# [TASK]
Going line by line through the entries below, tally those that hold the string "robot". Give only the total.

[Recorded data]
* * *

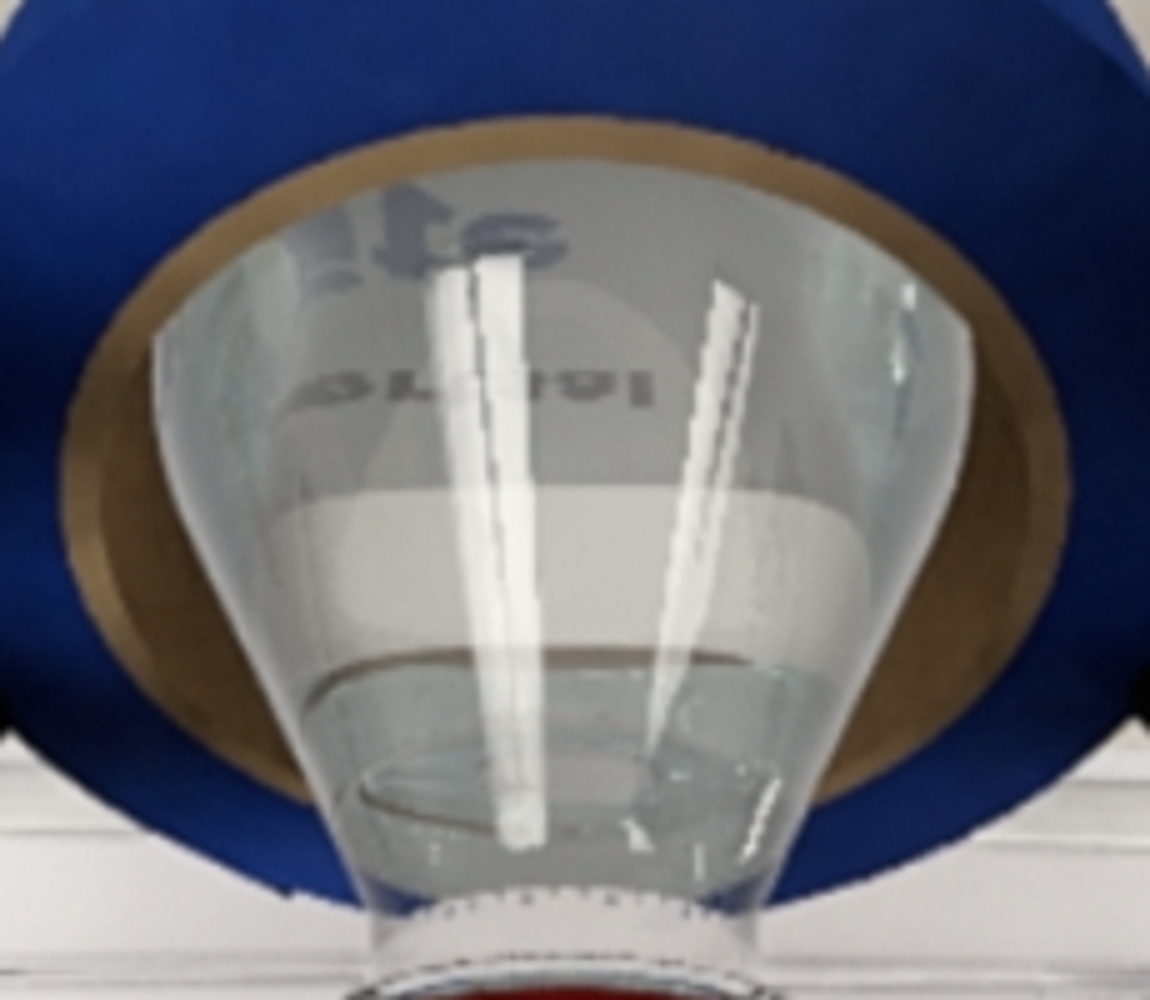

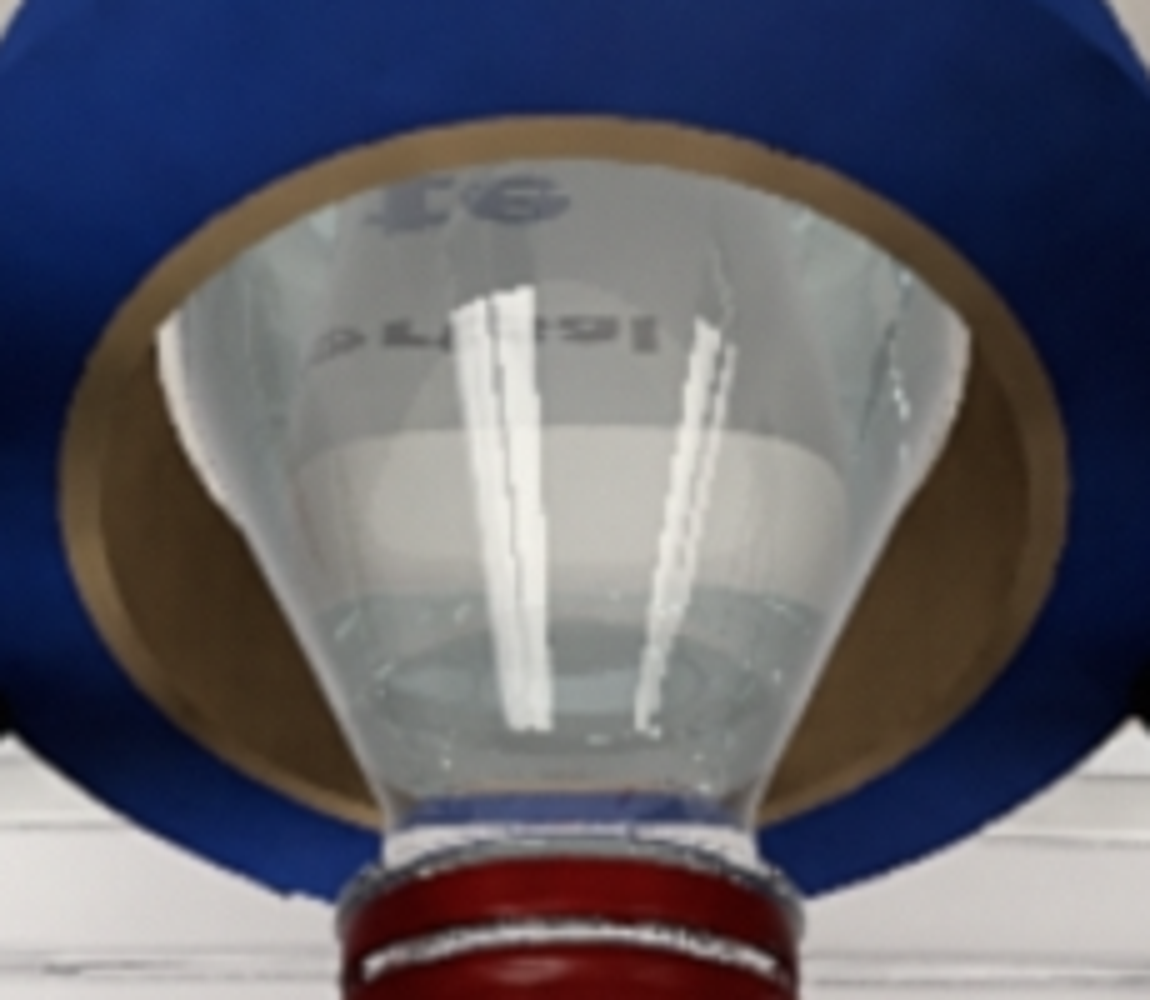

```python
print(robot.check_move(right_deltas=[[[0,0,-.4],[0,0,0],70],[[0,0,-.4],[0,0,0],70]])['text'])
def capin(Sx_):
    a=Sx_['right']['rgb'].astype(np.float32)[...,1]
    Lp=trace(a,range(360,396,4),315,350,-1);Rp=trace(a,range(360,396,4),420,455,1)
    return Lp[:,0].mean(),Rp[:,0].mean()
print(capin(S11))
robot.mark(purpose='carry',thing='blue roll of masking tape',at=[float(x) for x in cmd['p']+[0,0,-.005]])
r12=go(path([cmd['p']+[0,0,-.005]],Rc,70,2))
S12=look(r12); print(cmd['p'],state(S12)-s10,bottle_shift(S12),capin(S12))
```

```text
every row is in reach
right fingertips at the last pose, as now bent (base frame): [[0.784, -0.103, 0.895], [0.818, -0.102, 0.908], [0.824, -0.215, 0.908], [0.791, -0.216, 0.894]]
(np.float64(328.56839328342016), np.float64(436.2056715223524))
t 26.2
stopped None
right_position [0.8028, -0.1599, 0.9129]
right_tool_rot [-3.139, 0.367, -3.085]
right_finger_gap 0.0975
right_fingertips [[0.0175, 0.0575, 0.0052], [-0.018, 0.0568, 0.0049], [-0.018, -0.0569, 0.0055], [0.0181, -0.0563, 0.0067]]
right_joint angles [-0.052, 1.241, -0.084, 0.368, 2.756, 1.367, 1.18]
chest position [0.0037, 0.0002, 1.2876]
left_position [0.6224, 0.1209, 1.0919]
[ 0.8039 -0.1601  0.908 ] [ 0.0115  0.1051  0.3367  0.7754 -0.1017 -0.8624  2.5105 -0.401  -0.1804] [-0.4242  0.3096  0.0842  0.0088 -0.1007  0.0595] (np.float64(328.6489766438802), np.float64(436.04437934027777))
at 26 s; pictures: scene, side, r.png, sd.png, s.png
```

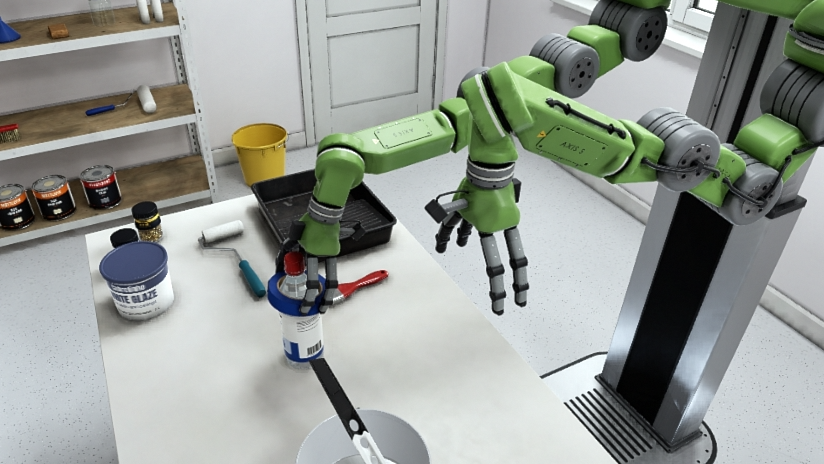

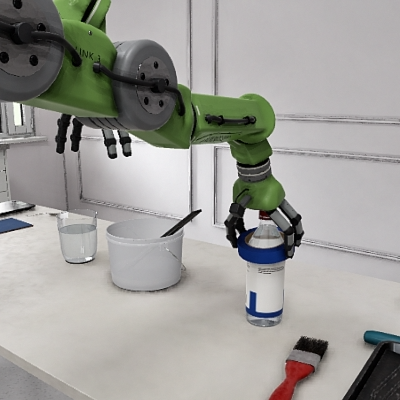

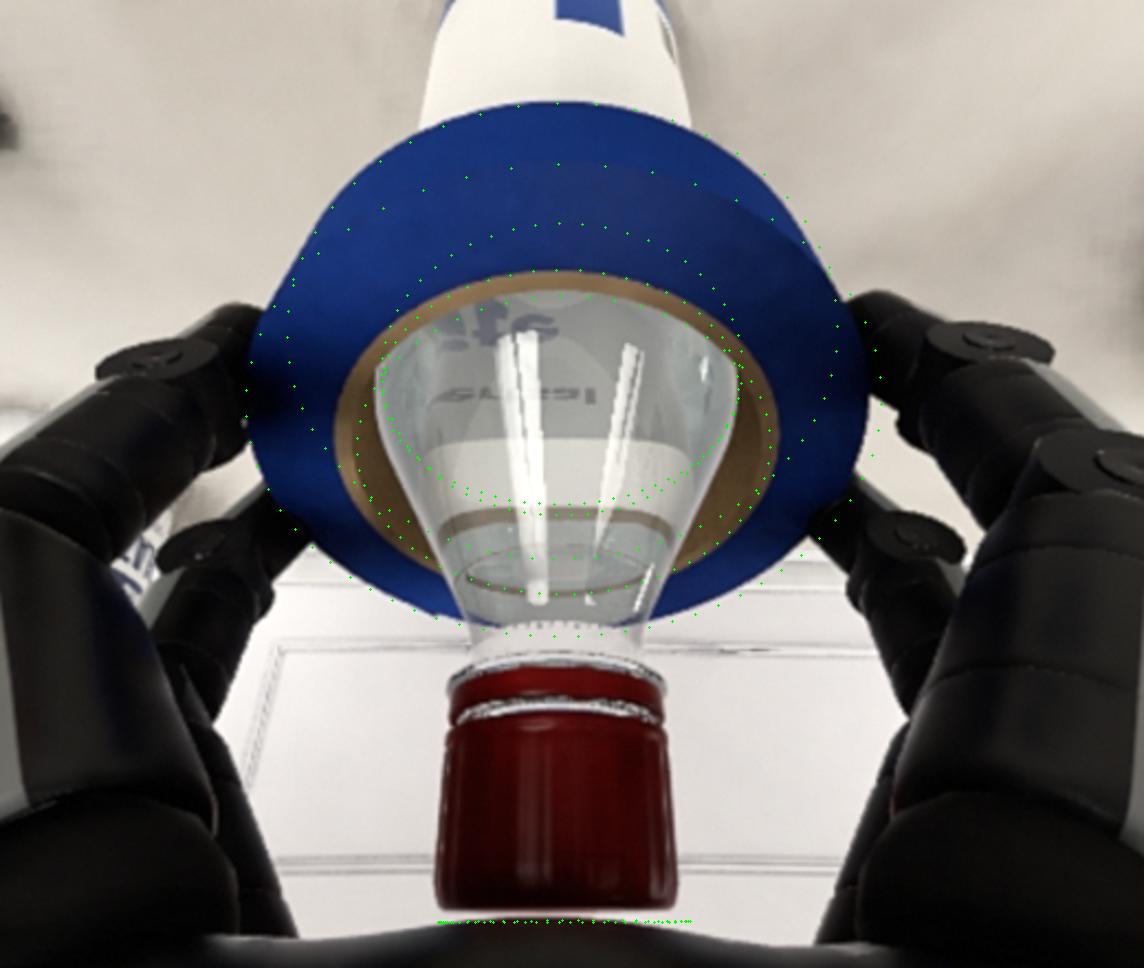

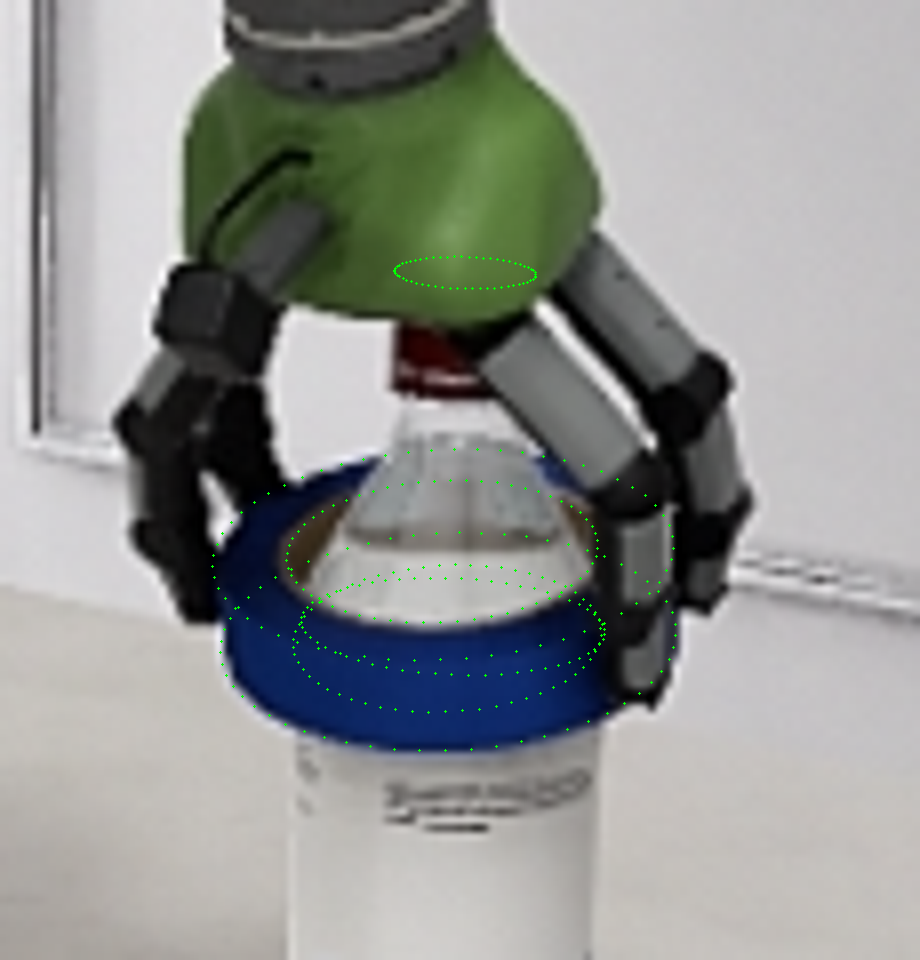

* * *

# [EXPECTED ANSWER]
2